Монтекьеса, казалось, ощущал то же самое. Он выглядел потрясенным и смотрел вверх так, словно пытался разглядеть под куполом Бога. Такой взгляд Кавелли видел только у папы Иоанна Павла II, который порой не начинал проповедь или речь, пока что-то не подсказывало ему, что Бог незримо присутствует рядом и проявляется в дуновении ветра, солнечном луче или еще чем-то, что он считал знамением. Кавелли заметил, как Монтекьеса сглотнул слюну и перекрестился. Он тяжело дышал и выглядел так, словно в любую минуту готов разрыдаться. Кавелли надеялся, что это священное место окажет на него влияние, но все же удивился, насколько потрясенным тот выглядел. Если бы сейчас сюда еще пришел святой отец, воздействие было бы ошеломляющим. Кавелли знал, что Монтекьеса ожидал именно его, но он также знал, что папа не придет. Он провел их вглубь собора до самого алтаря Бернини, там Монтекьеса наверняка ощутит святость этого места еще сильнее, чем у входа. Именно тогда и придет время раскрыть карты. Кавелли почувствовал, как горло перехватило от волнения. Он знал, что его план слаб, да и вообще вряд ли заслуживает гордое название «плана». По сути, все его расчеты опирались исключительно на то, что место, где произойдет решающий разговор, — единственное в своем роде. Именно здесь, в священной для каждого католика обители Кавелли, с Божьей помощью, надеялся в последний раз воззвать к религиозным чувствам Монтекьесы. Как он на это откликнется? Если ничего не получится, то у Кавелли оставалась последняя карта в рукаве, но будет это туз или двойка, предсказать невозможно.
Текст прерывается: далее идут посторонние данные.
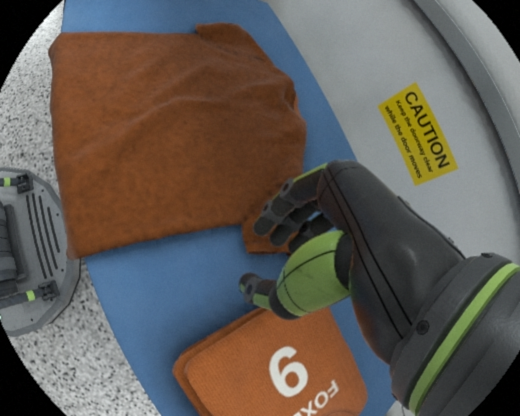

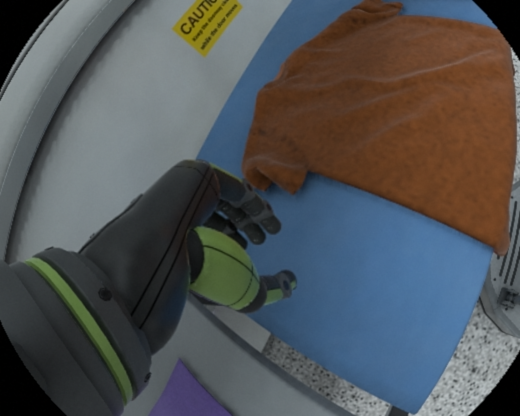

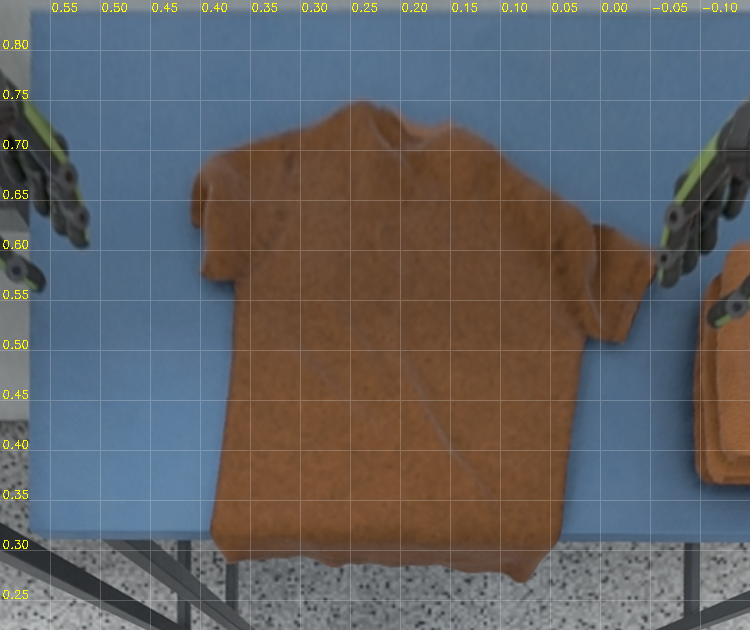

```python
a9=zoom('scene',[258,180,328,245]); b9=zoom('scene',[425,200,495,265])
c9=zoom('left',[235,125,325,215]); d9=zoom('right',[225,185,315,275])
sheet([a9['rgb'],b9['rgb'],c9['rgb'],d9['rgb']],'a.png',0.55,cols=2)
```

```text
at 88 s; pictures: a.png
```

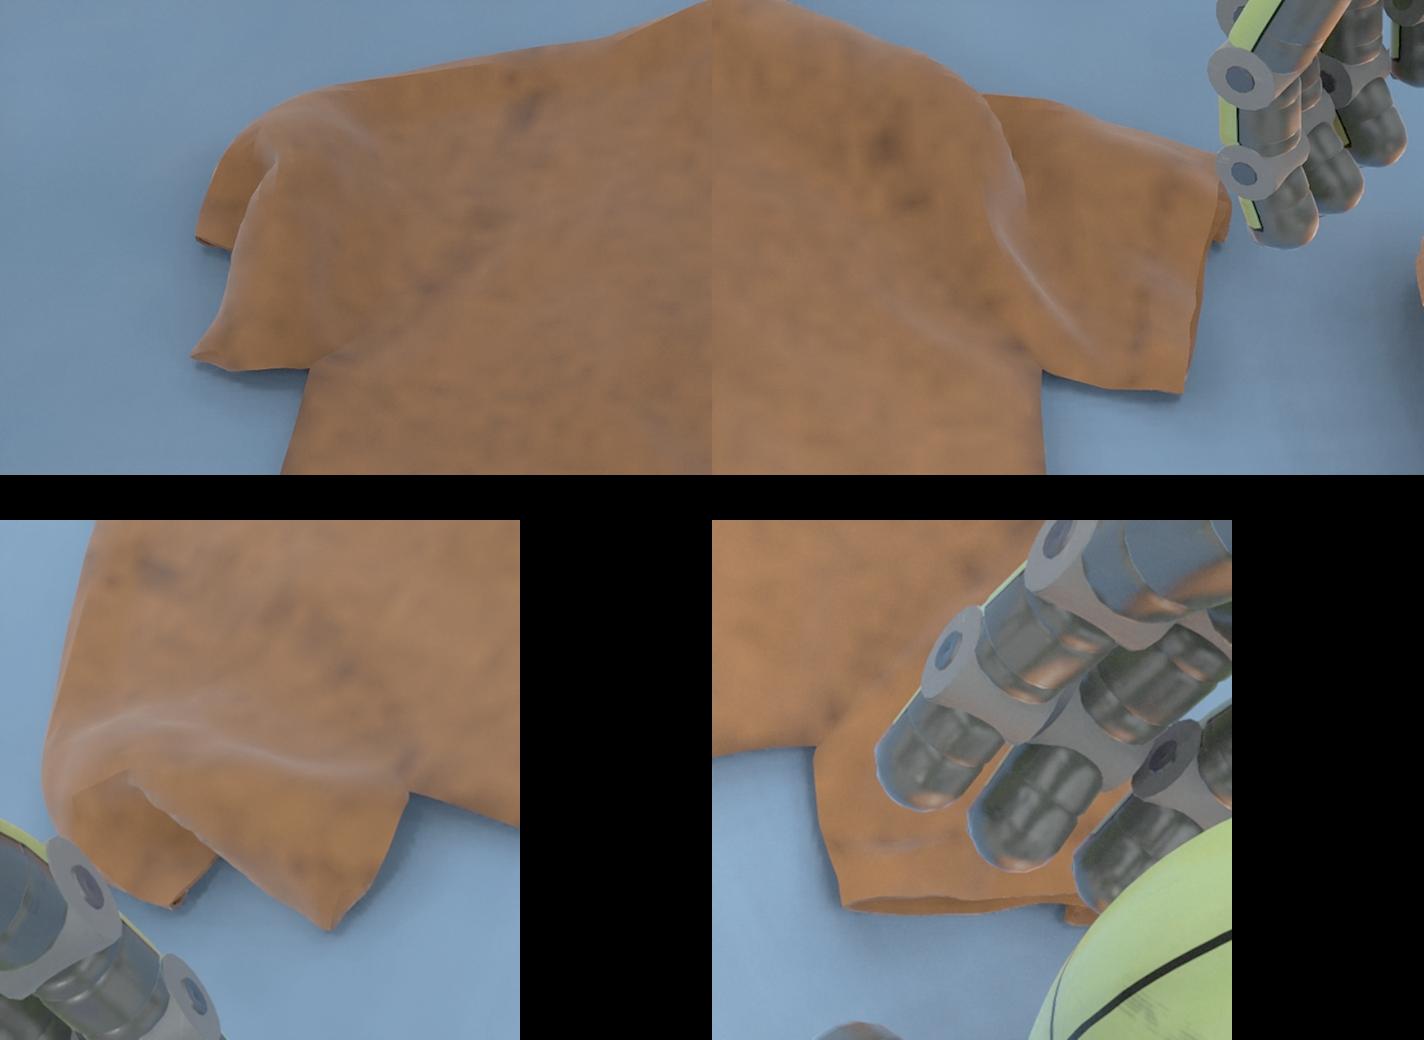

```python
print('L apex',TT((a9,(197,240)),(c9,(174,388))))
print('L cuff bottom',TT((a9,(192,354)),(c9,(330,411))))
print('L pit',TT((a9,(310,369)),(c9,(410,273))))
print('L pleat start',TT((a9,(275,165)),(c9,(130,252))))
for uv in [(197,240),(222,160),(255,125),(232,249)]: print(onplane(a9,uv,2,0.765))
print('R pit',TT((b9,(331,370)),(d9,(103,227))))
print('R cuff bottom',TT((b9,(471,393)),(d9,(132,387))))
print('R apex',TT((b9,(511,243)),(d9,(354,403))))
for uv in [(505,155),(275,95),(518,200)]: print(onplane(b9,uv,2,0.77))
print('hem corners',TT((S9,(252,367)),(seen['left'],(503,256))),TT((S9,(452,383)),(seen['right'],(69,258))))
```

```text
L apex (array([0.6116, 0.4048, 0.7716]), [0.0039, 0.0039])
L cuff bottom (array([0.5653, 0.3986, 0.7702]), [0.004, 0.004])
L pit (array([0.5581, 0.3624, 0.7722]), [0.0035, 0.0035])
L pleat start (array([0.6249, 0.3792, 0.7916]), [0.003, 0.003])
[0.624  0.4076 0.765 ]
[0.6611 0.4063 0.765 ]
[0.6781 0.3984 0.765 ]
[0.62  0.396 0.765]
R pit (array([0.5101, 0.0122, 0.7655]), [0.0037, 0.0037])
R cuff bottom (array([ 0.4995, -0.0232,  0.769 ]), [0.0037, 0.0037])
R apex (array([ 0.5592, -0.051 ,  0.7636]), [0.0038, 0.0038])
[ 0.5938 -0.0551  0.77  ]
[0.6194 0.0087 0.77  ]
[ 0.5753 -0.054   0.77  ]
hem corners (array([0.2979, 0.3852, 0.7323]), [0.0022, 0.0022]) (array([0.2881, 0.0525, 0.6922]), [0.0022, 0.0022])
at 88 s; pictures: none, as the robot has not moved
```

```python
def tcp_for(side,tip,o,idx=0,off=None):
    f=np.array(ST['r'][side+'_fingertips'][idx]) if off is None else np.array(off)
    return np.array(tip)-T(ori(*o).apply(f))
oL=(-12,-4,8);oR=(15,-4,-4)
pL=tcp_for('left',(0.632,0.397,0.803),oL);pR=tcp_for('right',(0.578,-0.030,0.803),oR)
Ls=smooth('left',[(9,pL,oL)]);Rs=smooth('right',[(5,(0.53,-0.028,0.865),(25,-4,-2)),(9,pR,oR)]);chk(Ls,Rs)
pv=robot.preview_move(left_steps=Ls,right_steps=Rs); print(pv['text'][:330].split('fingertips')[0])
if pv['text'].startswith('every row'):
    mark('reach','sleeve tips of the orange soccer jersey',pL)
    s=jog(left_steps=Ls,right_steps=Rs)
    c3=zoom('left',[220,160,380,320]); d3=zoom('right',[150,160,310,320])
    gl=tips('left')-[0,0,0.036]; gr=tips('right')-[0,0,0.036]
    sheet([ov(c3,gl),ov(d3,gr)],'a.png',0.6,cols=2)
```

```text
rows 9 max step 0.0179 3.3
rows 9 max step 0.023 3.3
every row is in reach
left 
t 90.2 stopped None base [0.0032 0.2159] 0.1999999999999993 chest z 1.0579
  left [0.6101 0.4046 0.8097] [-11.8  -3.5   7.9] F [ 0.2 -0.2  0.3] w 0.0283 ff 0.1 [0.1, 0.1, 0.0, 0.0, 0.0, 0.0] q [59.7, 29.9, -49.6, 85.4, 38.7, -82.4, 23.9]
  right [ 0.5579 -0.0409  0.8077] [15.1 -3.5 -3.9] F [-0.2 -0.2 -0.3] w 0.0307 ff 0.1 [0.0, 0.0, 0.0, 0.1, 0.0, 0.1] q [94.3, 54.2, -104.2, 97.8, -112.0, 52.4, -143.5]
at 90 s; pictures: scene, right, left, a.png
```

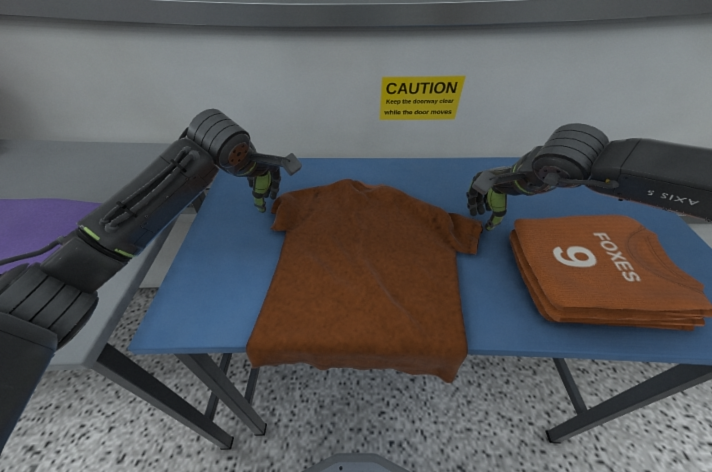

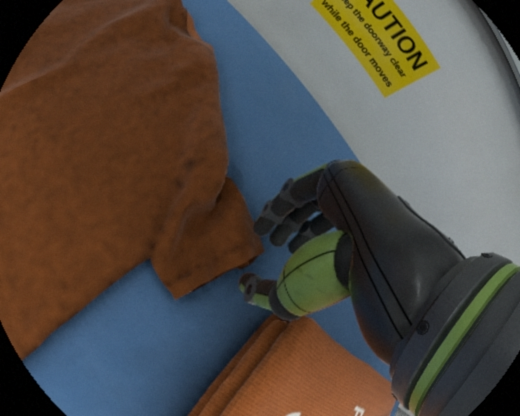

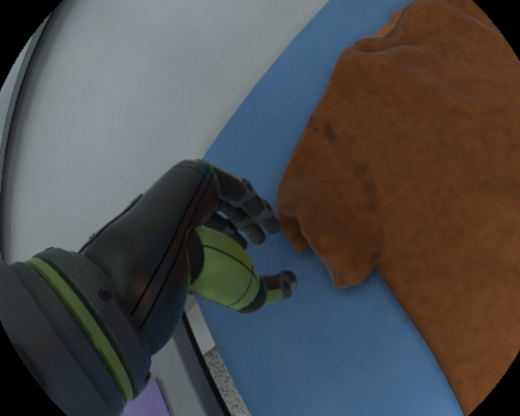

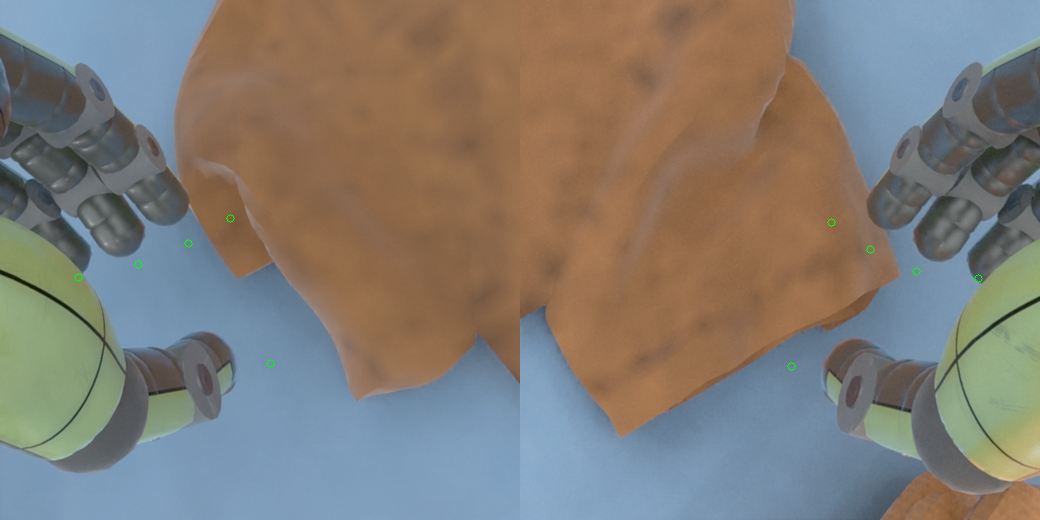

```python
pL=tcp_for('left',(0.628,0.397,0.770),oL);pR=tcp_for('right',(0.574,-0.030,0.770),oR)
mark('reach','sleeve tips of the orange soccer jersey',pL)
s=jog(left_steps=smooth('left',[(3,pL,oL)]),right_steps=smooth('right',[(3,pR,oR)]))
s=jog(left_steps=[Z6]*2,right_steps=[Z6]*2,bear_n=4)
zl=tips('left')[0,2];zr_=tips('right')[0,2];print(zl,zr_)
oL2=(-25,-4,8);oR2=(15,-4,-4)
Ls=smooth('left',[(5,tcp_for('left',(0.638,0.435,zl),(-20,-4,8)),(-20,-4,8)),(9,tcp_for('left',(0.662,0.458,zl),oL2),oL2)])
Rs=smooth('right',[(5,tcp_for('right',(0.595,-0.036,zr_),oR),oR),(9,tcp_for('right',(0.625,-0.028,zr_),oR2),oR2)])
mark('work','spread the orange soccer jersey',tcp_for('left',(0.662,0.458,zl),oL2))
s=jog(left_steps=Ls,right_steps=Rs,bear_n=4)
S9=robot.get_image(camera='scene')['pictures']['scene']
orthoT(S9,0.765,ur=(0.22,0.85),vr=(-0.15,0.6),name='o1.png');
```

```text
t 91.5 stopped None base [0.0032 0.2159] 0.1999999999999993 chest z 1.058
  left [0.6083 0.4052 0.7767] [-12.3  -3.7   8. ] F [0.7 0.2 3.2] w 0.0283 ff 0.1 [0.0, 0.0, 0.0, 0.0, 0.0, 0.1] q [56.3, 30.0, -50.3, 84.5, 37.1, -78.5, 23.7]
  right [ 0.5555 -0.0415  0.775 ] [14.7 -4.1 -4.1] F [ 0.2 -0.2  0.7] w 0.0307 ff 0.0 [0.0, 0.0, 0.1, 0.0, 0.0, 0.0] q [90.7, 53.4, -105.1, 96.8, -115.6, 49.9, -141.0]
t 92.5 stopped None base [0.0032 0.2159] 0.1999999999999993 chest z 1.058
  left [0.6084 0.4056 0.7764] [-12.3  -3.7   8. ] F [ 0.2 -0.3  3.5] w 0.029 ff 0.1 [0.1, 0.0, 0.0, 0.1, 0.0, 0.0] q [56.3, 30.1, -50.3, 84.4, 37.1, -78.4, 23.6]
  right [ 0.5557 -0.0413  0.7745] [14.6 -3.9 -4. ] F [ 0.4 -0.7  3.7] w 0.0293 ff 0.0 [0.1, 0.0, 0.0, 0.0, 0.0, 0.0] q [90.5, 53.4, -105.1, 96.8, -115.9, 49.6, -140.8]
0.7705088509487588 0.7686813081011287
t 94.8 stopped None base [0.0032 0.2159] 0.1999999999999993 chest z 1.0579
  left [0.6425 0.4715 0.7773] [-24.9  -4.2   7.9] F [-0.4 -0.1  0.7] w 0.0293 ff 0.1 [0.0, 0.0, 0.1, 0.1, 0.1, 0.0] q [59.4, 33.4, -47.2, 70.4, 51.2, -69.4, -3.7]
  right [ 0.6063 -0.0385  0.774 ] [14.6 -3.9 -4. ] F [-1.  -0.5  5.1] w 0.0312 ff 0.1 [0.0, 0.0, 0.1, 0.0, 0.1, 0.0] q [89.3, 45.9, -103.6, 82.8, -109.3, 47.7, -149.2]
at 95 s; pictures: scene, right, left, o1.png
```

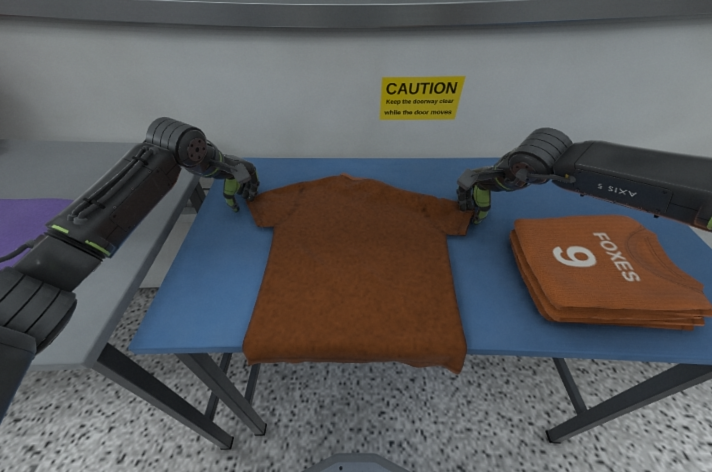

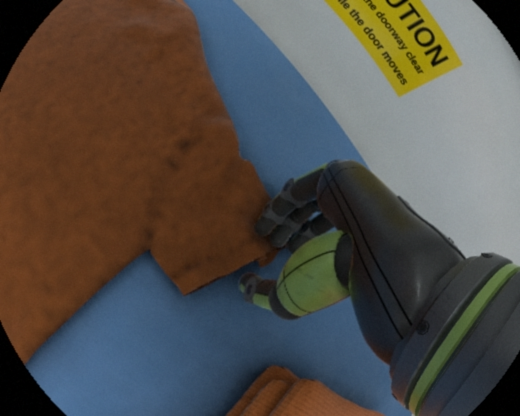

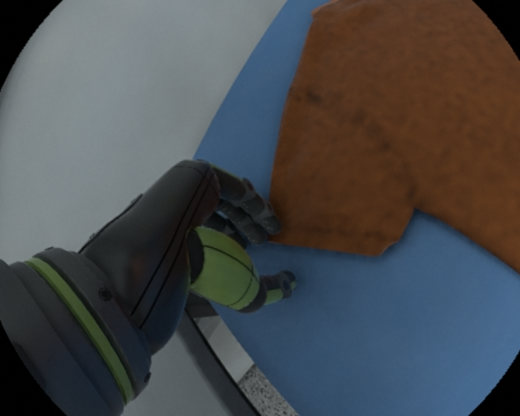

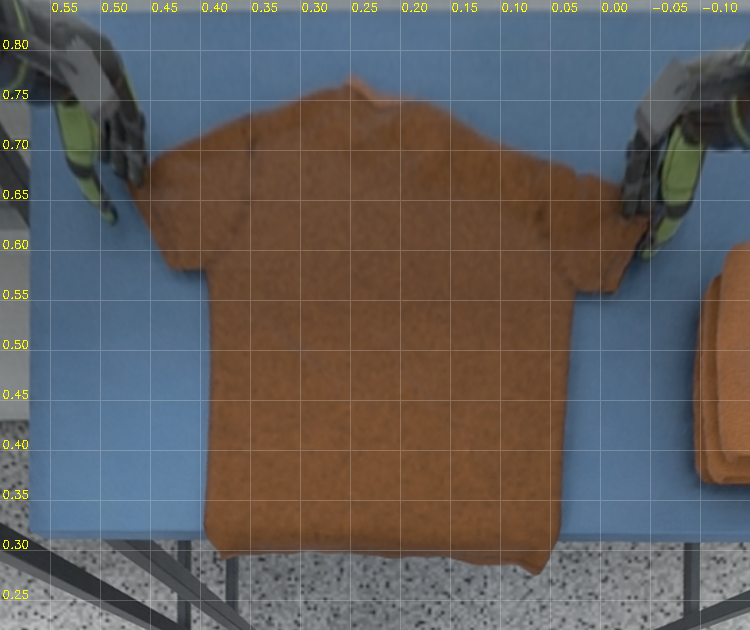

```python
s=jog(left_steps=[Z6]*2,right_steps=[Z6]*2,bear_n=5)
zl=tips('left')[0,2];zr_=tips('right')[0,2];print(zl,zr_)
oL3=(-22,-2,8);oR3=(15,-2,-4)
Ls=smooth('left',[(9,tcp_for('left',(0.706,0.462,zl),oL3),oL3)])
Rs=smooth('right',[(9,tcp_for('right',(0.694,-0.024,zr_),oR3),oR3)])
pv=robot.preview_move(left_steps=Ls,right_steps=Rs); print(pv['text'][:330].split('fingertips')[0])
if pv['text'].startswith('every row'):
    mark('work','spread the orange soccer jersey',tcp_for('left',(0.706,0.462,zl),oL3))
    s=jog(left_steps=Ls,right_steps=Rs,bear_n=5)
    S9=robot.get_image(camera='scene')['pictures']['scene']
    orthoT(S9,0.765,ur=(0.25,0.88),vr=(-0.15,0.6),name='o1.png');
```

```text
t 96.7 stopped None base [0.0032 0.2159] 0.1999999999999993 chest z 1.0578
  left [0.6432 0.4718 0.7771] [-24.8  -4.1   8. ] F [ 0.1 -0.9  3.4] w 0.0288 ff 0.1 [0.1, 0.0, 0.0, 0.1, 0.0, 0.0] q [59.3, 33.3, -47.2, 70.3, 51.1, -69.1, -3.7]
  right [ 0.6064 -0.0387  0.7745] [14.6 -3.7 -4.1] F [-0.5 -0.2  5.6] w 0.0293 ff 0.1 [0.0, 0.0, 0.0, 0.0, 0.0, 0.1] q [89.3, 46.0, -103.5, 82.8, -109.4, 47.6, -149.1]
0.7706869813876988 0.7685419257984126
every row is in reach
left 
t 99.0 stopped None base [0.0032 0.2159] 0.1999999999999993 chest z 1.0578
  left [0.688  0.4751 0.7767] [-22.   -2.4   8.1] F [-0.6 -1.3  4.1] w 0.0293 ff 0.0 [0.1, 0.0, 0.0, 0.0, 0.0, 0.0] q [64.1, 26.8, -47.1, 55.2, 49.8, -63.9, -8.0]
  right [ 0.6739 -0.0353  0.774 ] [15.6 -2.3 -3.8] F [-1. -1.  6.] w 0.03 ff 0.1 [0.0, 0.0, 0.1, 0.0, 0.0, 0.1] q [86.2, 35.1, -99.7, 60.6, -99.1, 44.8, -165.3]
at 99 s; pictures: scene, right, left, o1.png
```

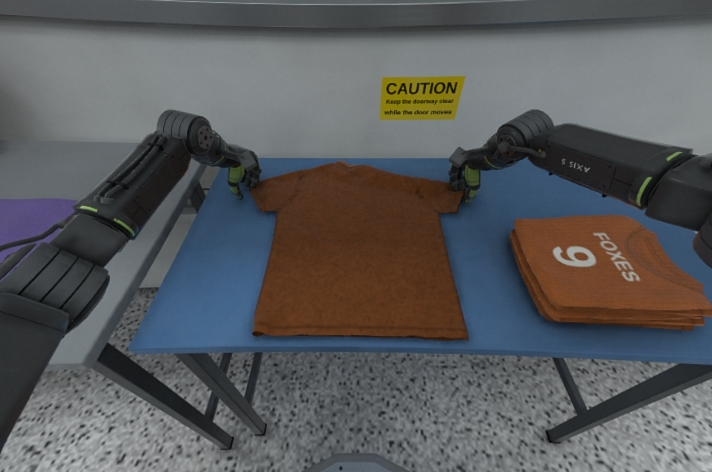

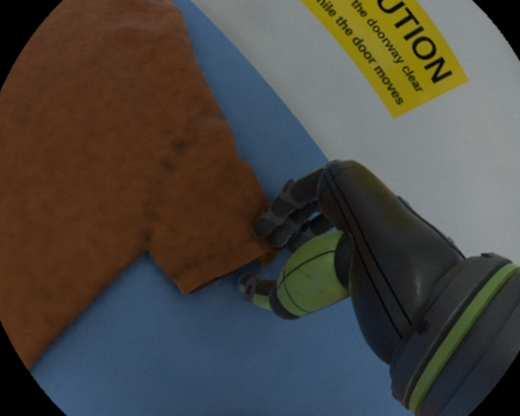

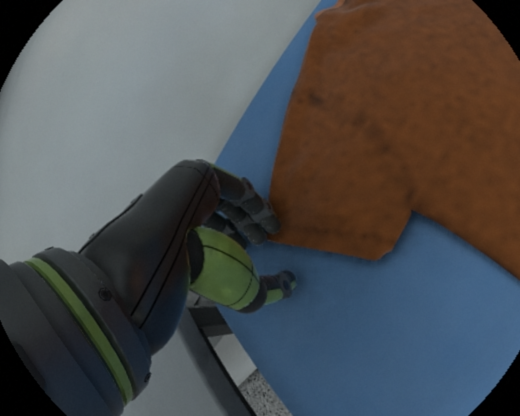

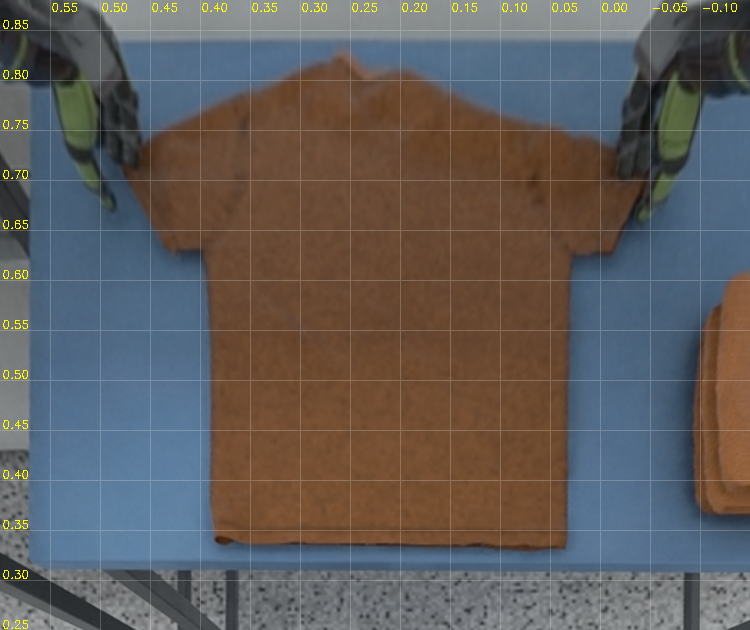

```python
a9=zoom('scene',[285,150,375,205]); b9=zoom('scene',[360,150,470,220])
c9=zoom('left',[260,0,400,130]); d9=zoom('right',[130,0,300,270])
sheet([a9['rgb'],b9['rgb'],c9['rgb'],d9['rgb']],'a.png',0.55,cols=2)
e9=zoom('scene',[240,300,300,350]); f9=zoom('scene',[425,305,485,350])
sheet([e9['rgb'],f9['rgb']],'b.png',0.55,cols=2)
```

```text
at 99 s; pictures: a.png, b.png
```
В полном молчании они подошли к алтарю. Никто не произнес ни слова, и в гигантском помещении стояла такая особенная тишина, которую можно услышать. Кавелли посмотрел на Мариано. Тот напоминал скучающего туриста, который уже все в жизни повидал и поэтому его больше ничего не трогает. Тем временем к Монтекьесе вернулся деловой настрой, и это обстоятельство наполнило Кавелли тревогой. Монтекьеса посмотрел на Кавелли каким-то странным, недоверчивым взглядом, в котором смешались уважение, ожидание и насмешка.